Senior registrar
A Senior Registrar was a type of doctor in the United Kingdom or Ireland, but the post no longer exists.
Senior Registrars (SRs) were medical (or dental) practitioners who were undertaking, or had completed, several years of higher level training in a hospital specialty or Public Health but had not yet gained a position as consultant (either by choice or because the competition was too stiff), thus differentiating them from the modern day Specialist registrars who are still completing training.
Usually, but not invariably, a higher qualification such as the membership or fellowship of one of the Royal Colleges and, in the more competitive specialties, several publications in peer-reviewed journals would have been obtained at the Senior House Officer or Registrar level, a short or long time before obtaining the Senior Registrar post.
As well as gaining clinical, teaching and administrative experience, SRs were expected to do research: usually clinical, but sometimes laboratory-based, even in clinical specialties. Several publications were expected. Some tried to obtain a higher degree: in earlier days normally an MD or ChM (or the local variant), but in later times a few aimed at a PhD (which involved more formal supervision) instead. Research for a PhD could be done part-time. Sometimes a higher degree would have been obtained before the SR appointment. This was also the most convenient stage for a minority of psychiatrists to undergo personal analysis as part of their psychotherapy training.
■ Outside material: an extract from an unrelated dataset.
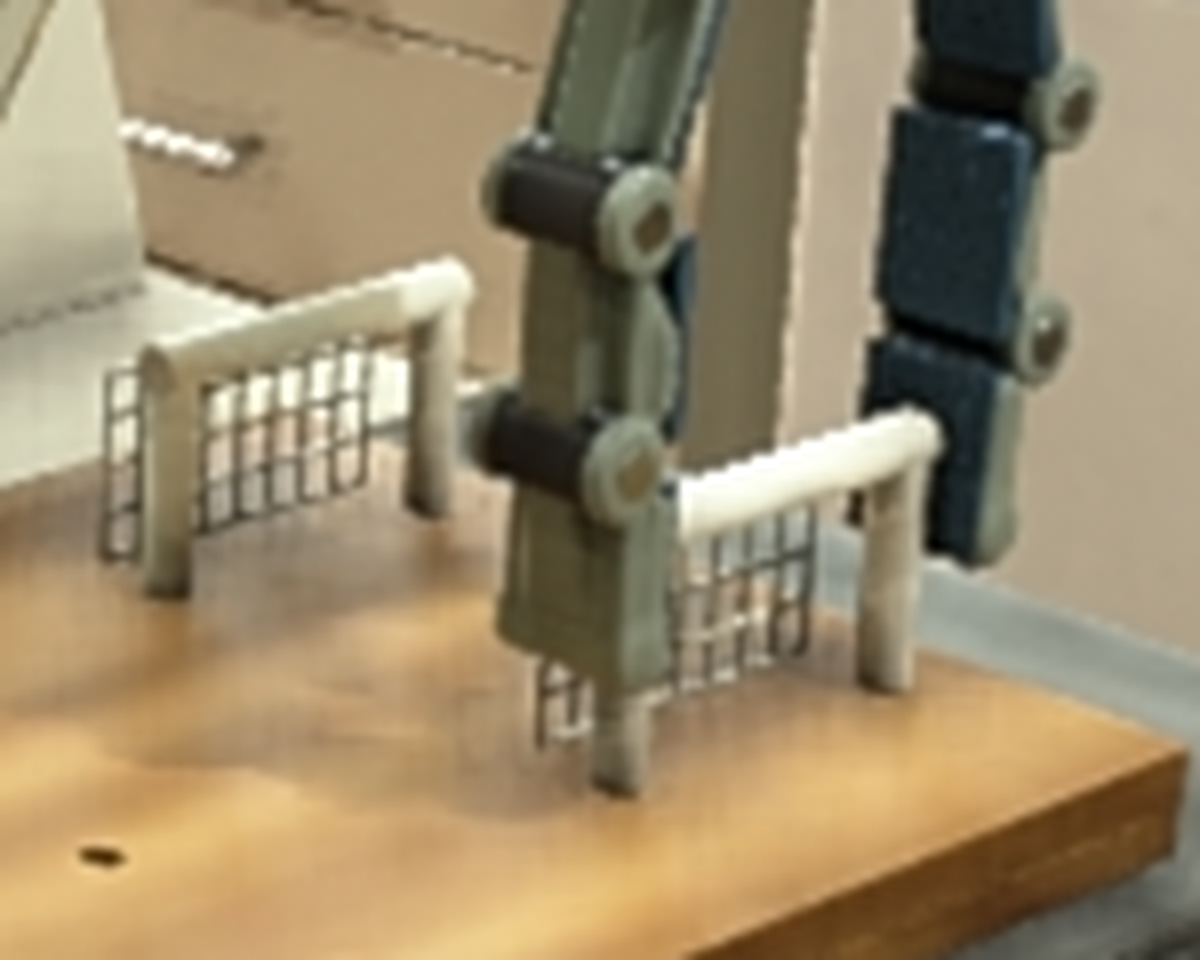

The numbers of these posts were limited, with the aim of roughly corresponding to the numbers of vacancies expected for Consultant or Senior Lecturer posts in the National Health Service or medical schools, so in many fields competition was more severe at the level of entry to the SR grade than for consultant posts.
Latterly Senior Registrars each had a National Training Number (NTN), which they relinquished on leaving training on obtaining a Certificate of Completion of Training (CCT): later changed to Certificate of Completion of Specialist Training (CCST) and now replaced by CT. Sometimes the same department would contain both registrars with higher qualifications waiting for a SR post and a senior registrar with NTN, who could be doing similar clinical work and research. In some other systems, such as that of Canada, there was no such externally-imposed limit on trainee numbers.
Full-time academics (lecturers and some research fellows) could sometimes be upgraded from Honorary Registrar to Honorary Senior Registrar (with NTN) at an interview, without the open competition otherwise required.
There was also a side pathway for academics with an international reputation (shown by publications and presentations abroad) to get onto the General Medical Council's Specialist Register (and thus become eligible for an NHS consultant appointment) on the strength of their research, without having the clinical experience normally required for any particular specialty. This was justified by the likelihood of such a person having a tertiary-referral post as part of a team in an academic centre.
SRs could, especially towards the end of their training, be given similar responsibility to a consultant, but there was normally a named consultant with clinical responsibility for each junior doctor’s activities. Locum consultant appointments could be taken by a SR (or sometimes a trainee at a lower grade, or an experienced person with no higher qualification) while retaining their SR post. It was also possible to go abroad to do research for a defined period.
Senior Registrars had their progress reviewed annually by a local committee of senior clinicians and academics: this was in force long before the other training grades such as Senior House Officer and Registrar had any supervision outside of their immediate superiors and has been continued in the successor grades of Specialist Registrar (SpR) and Specialty Registrar (StR).
The duration of an SR post depended largely on the level of competition in the field, and the kind of post sought after: sole consultant in the speciality in a country hospital, part-time consultant in a metropolitan centre with substantial private practice, academic in a university centre, etc. Women holding part-time SR posts could take twice as many years in higher training.
Those who stayed on too long could be under pressure to move on and allow others in. Some people changed speciality at this level (e.g. from cardiology to geriatrics), switched to general practice, or went abroad, though a certain amount of retraining might be required. After training in a subspecialty, the post obtained might be in a broader subject. In general practice a trainee might have to spend a year as a registrar as there were no senior registrars.
In contrast, in certain fields and at certain times it might be possible to make rapid progress: it was possible for psychiatric SRs to move into a consultant appointment “somewhere” after a year or so in the less regulated 1970s and 1980s.
The term “Junior Registrar” is sometimes encountered: this title was occasionally given to a Senior House Officer awarded enhanced responsibility.
In the USA, the title of “Senior Registrar” might be applied to a Senior or Chief Resident in Surgery.
The senior registrar post still exists in Australia.